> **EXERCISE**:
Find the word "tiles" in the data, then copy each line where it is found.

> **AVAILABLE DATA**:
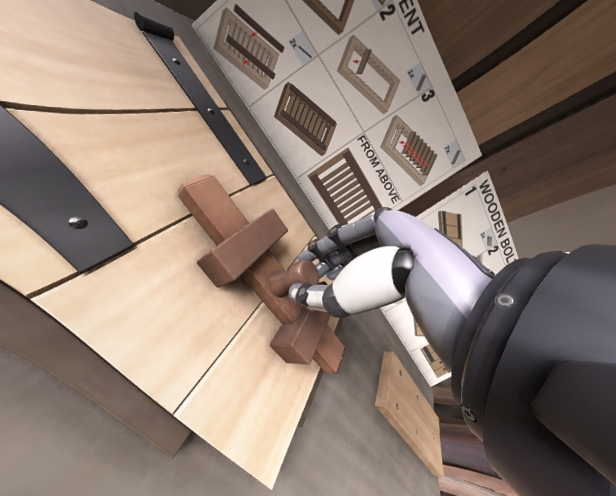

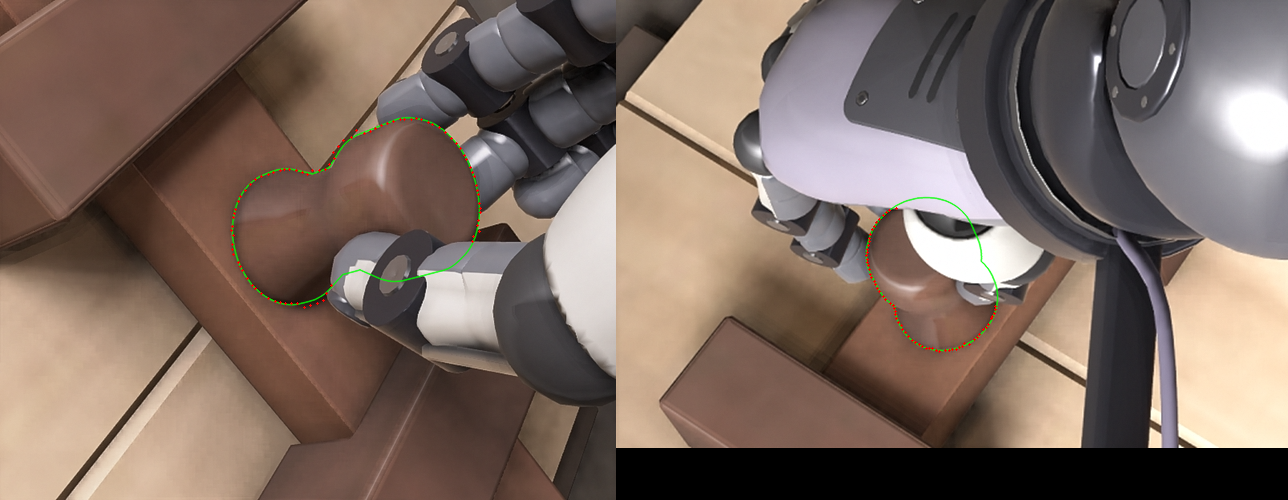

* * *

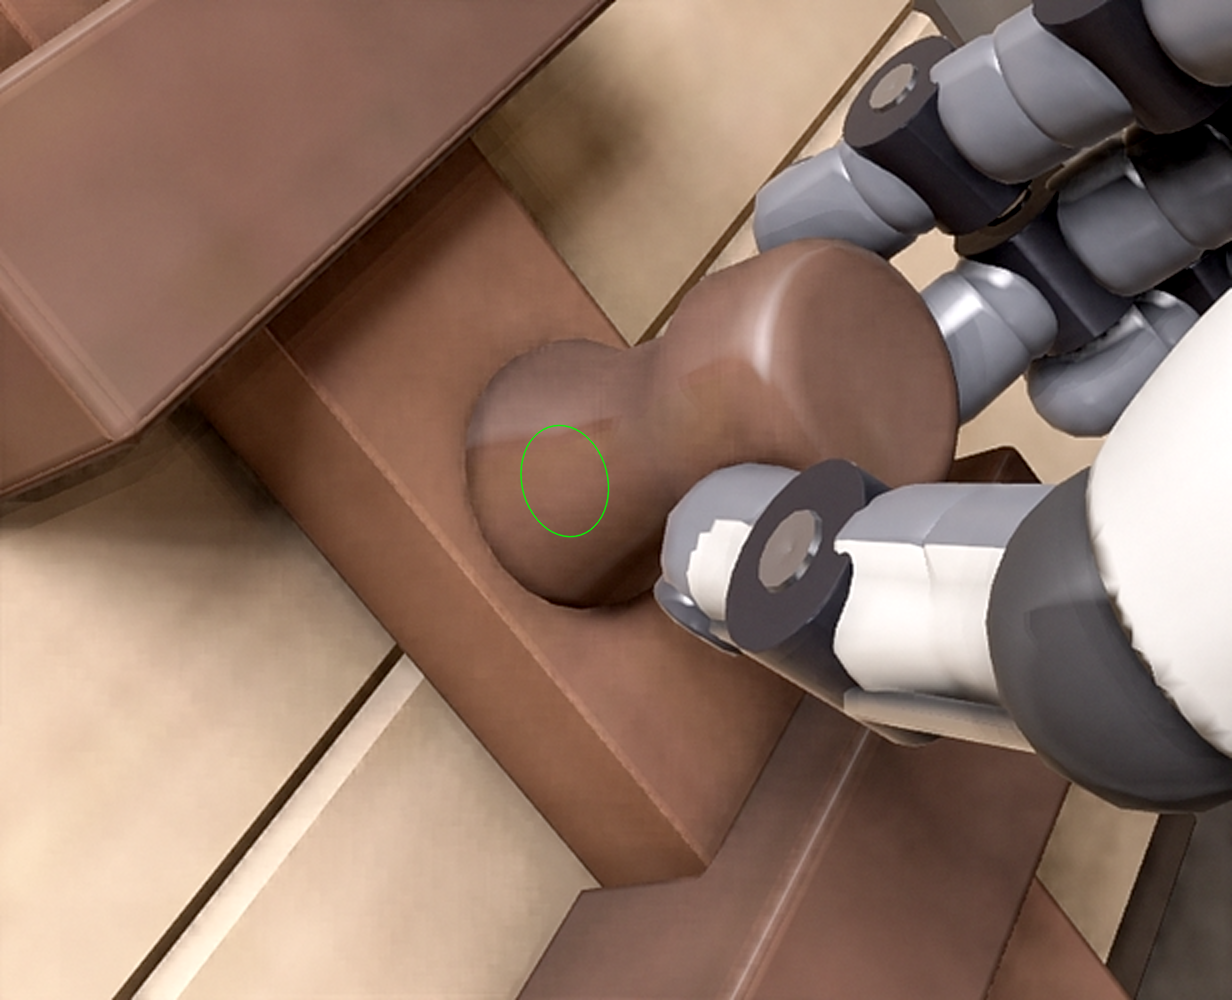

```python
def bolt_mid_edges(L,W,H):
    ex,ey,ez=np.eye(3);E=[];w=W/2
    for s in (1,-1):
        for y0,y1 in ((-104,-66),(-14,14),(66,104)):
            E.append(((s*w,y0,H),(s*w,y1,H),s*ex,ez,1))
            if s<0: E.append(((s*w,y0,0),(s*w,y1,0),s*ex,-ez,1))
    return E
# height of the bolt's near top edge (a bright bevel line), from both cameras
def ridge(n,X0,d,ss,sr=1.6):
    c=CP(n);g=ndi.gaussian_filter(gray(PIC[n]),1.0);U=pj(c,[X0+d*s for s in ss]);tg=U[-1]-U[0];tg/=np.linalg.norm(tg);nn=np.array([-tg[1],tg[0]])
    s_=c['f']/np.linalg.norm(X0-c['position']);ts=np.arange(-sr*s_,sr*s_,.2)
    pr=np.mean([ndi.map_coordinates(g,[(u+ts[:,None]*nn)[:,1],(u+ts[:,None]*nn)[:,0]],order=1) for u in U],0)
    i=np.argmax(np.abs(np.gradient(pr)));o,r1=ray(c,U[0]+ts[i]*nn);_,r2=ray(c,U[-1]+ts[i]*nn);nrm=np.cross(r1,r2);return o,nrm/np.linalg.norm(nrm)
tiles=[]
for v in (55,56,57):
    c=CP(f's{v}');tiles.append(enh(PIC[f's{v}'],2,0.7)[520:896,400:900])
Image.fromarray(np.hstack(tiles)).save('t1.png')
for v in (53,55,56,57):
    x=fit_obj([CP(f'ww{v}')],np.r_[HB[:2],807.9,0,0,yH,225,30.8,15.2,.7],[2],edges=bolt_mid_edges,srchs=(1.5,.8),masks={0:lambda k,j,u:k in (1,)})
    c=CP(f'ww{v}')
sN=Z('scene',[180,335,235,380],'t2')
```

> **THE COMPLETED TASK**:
tiles=[]
    c=CP(f's{v}');tiles.append(enh(PIC[f's{v}'],2,0.7)[520:896,400:900])
Image.fromarray(np.hstack(tiles)).save('t1.png')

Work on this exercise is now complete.